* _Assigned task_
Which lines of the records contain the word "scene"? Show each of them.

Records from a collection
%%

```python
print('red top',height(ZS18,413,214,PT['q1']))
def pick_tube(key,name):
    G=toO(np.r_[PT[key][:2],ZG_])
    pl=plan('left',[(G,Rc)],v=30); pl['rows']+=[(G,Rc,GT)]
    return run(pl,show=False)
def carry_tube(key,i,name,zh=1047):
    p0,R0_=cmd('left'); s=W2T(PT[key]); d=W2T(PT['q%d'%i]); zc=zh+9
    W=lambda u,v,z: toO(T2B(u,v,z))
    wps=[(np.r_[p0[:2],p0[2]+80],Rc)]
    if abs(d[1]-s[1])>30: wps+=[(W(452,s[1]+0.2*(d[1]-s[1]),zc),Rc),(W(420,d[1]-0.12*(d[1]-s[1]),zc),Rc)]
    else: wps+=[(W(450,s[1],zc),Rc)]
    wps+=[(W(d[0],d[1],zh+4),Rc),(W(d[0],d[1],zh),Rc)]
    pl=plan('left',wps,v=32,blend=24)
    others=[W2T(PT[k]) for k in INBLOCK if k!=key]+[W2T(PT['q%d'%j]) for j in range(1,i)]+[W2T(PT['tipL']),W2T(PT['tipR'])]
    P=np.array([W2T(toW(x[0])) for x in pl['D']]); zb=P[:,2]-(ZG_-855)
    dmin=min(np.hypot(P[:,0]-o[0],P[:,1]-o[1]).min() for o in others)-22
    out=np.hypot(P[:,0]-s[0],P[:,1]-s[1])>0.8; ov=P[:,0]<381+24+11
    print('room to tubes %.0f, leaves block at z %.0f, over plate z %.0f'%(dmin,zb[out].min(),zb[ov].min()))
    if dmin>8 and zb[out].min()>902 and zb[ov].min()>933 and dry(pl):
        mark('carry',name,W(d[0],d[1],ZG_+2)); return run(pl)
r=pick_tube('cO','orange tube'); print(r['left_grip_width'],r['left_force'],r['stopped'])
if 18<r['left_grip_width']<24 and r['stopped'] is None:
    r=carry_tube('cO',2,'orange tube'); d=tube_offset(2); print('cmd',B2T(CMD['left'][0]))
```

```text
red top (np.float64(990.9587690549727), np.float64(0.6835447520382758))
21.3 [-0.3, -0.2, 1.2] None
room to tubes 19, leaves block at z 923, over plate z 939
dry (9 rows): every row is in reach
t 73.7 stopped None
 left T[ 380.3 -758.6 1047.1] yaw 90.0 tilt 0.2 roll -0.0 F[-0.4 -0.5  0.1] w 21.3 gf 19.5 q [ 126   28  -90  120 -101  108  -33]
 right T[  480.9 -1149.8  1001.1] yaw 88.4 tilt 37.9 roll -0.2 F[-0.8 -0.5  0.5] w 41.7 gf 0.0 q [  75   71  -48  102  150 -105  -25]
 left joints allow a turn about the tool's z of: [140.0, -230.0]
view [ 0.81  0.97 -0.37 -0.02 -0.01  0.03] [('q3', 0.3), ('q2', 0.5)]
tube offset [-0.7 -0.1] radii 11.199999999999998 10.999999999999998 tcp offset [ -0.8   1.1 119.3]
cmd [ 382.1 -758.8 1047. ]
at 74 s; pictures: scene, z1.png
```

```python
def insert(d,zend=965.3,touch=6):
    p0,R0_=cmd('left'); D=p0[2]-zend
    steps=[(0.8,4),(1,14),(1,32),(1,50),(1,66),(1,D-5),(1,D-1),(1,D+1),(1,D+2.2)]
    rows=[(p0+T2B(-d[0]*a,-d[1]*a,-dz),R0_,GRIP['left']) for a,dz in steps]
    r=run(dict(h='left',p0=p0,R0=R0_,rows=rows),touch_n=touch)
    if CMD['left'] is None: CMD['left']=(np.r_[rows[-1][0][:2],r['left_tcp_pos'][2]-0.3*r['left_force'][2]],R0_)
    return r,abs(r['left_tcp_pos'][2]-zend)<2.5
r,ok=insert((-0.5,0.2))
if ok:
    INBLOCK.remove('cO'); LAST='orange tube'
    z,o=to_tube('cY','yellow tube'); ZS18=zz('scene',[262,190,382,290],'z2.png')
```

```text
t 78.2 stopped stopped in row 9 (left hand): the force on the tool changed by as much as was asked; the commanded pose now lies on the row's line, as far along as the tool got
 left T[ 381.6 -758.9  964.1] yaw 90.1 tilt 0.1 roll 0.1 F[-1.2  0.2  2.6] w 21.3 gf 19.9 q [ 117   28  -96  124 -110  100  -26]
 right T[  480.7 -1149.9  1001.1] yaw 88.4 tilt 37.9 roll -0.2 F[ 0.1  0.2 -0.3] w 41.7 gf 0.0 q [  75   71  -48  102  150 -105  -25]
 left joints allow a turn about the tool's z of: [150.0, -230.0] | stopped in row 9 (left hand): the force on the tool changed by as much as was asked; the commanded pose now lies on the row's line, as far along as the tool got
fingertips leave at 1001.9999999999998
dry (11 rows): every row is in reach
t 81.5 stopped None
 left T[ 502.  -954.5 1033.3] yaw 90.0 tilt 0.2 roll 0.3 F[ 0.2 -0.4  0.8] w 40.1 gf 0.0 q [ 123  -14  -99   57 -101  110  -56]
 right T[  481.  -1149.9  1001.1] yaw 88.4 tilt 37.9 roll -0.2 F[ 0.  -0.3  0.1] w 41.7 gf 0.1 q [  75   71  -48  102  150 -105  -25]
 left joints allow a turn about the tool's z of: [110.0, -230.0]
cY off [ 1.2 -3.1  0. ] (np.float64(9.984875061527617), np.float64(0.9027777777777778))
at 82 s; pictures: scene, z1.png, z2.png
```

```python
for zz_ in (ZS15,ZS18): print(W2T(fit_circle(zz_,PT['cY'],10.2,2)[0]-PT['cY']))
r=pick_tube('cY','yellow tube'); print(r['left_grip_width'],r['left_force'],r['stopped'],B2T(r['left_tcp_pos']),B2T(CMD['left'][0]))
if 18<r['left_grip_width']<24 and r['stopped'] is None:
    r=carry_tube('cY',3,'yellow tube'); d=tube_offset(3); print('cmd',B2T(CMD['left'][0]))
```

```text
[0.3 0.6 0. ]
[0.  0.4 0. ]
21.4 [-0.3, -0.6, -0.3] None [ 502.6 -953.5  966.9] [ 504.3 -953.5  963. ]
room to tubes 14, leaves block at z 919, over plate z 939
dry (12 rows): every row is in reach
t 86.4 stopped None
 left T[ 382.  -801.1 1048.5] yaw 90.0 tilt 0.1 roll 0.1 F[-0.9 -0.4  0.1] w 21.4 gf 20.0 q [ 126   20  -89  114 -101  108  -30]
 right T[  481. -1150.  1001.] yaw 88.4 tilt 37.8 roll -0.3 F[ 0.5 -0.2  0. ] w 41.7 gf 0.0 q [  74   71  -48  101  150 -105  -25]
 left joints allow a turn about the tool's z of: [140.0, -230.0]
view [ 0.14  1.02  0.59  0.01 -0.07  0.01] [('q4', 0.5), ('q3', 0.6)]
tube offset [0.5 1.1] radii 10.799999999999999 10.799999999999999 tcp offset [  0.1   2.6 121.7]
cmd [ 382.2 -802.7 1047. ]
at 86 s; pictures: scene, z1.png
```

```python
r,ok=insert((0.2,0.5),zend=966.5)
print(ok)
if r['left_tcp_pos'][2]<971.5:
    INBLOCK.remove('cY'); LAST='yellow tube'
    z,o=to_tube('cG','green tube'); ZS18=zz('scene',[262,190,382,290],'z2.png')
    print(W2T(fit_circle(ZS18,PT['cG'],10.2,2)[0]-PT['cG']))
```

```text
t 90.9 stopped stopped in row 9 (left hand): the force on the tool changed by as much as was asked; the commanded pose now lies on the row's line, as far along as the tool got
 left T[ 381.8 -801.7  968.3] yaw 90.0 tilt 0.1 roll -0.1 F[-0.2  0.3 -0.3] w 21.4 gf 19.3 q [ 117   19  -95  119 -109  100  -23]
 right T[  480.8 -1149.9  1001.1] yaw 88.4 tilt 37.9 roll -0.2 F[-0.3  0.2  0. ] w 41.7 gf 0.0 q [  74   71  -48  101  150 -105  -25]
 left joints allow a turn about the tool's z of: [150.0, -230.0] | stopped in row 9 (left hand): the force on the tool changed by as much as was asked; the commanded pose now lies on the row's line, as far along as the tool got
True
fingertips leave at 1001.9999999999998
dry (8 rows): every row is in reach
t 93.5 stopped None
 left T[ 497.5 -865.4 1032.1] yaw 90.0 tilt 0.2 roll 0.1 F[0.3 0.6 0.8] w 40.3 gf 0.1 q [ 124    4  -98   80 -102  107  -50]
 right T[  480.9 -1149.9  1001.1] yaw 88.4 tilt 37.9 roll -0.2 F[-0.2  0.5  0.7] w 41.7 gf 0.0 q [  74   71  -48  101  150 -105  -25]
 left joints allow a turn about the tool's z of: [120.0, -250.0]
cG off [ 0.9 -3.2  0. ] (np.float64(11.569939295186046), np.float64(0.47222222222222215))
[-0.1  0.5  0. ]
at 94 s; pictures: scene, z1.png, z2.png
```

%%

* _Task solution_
at 74 s; pictures: scene, z1.png
    z,o=to_tube('cY','yellow tube'); ZS18=zz('scene',[262,190,382,290],'z2.png')
at 82 s; pictures: scene, z1.png, z2.png
at 86 s; pictures: scene, z1.png
    z,o=to_tube('cG','green tube'); ZS18=zz('scene',[262,190,382,290],'z2.png')
at 94 s; pictures: scene, z1.png, z2.png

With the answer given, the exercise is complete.